- Born: October 10, 1935 Trois-Rivières, Quebec, Canada
- Died: April 12, 2019 (aged 83) Montreal, Quebec, Canada
- Awards: Order of Canada

= André Bureau =

Canadian lawyer and businessman (1935–2019)

André Bureau, (October 10, 1935 – April 12, 2019) was a Canadian lawyer and communications executive.

Born in Trois-Rivières, Quebec, he received an LL.B. from Université Laval in 1958 and a D.E.A. from the University of Paris I: Panthéon-Sorbonne in 1960. He was called to the Quebec Bar in 1959.
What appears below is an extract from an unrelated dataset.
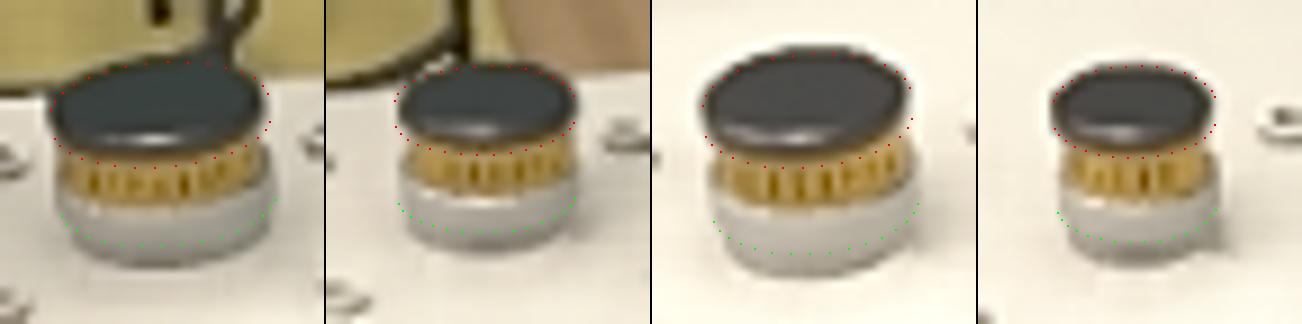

From 1968 to 1972, he was an Executive Vice-President at La Presse, one of Quebec's largest French-language daily newspapers. He returned to practicing law from 1973 to 1976 before being appointed Executive Vice-President at Télémédia Communications Ltée in 1976. He was president from 1980 to 1981 and president of Telemedia Ventures from 1981 to 1982. From 1982 to 1983, he was president and CEO of Canadian Satellite Communications Inc. From 1983 to 1989, he was Chairman of the Canadian Radio-television and Telecommunications Commission (CRTC). He then became President and CEO of Astral Inc and president of Astral Broadcasting Group Inc. In 1989, he practiced with Heenan Blaikie as counsel.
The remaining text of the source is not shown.